One commodity that seems to be running a surplus now is anxiety. Everyone is faced with managing emotions, even in the best of times. But when the going gets tough, the emotions tend to go into overdrive. One of the most important roles a financial advisor performs is helping clients deal with market volatility, like that we’ve experienced since the COVID-19 outbreak started penetrating the United States, in a manner that results in the best path forward for that particular client. There is no single best way to approach helping clients through times such as these. But we offer a few thoughts here in the event they may help financial advisors and their clients.
The cause of the market disruptions in the first quarter of 2020 is unique. But the market effects have precedent. The severity of the change in market volatility – which some have taken to call the Coronavirus Contraction – may obscure the fact that these events historically occur. And they eventually pass. While clients are likely troubled watching account values decline, it is a natural part of stock market activity.
This may have been the fastest-ever market correction (defined as a decline of 10 percent or greater from a recent high), but certainly not the first. In fact, this is the 27th market correction since World War II. Past performance can’t predict future market results, but markets have still managed through the process of price corrections. When prices drop, it can be tempting to give in to our emotions and react, but patience and caution may be warranted.
Client anxiety may also be eased by providing context. For example, investment banker Goldman Sachs classified the current situation as being event driven Bear Market, which historically resulted in declines of 29 percent and which did not necessarily lead to a recession. By contrast, a structural Bear Market (like what was experienced in 2008/2009, when the S&P 500 lost around 56.4 percent) lasts an average of 42 months.
This event driven Bear Market is unprecedented in that it was a caused by a viral outbreak which prompted governments to essentially shut down the economy to save lives. So, the way forward is unclear. However, Goldman Sachs research indicated stock losses in previous event driven Bear Markets typically regained their previous levels within 15 months.
Offer Advice on When, and If, to React
Reassurance can be helpful as well. Let clients know you’ll be paying close attention to market developments with their best interests at heart. Remind clients that their investment strategy has been created to reflect their specific time horizon, risk tolerance, and goals. Long-term investing often involves getting through a correction to ride out short-term volatility. Let them know you have done analysis on your investments and will continue looking for red flags and opportunities -- based on data including corporate cash flows, balance sheets, asset turns, and macroeconomic influences.
For clients who have cash flow needs from investment accounts, ask them to reach out to you on the best approach for their situation. It’s generally best to address those independent of what is happening in the markets. On the other hand, if clients don’t anticipate taking withdrawals in the near future, the old saying that ‘this too shall pass’ is applicable.
Offer an Idea to Help Others
Some find success in helping others. Since so many of us are sheltering in place and unable to volunteer, giving financial support to those in difficult situations can make a huge difference during a time of national crisis.
So, with so much need, where should you start? Numerous online resources can guide your giving. For example, CharityNavigator.org provides an overview on various philanthropic organizations, rates them, and makes it simple to donate to your chosen charity.

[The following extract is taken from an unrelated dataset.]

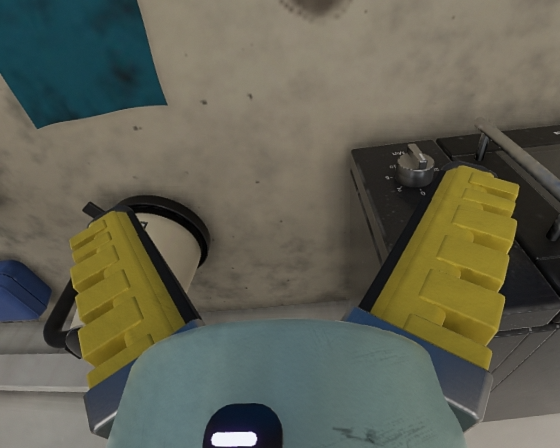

From the CDC Foundation to the Red Cross and beyond, many organizations could use your support. Keep in mind, the Internal Revenue Service has specific rules and guidelines for charitable contributions, so you should consult with your tax professional before contributing.
Ultimately, what matters is how financial advisors and their clients choose to respond to anxiety. Nearly everyone has likely done a few “double takes” while watching major swings in stock prices and movements in the bond and crude oil markets. There may be more in the future, with effects of the so-called Coronavirus Contraction still in our collective windshields. Offering clients perspective, context, advice, and alternatives will help clients navigate the uncharted water ahead. Encouraging them to reach out to you at anytime as their trusted advisor can only solidify your relationship during that journey.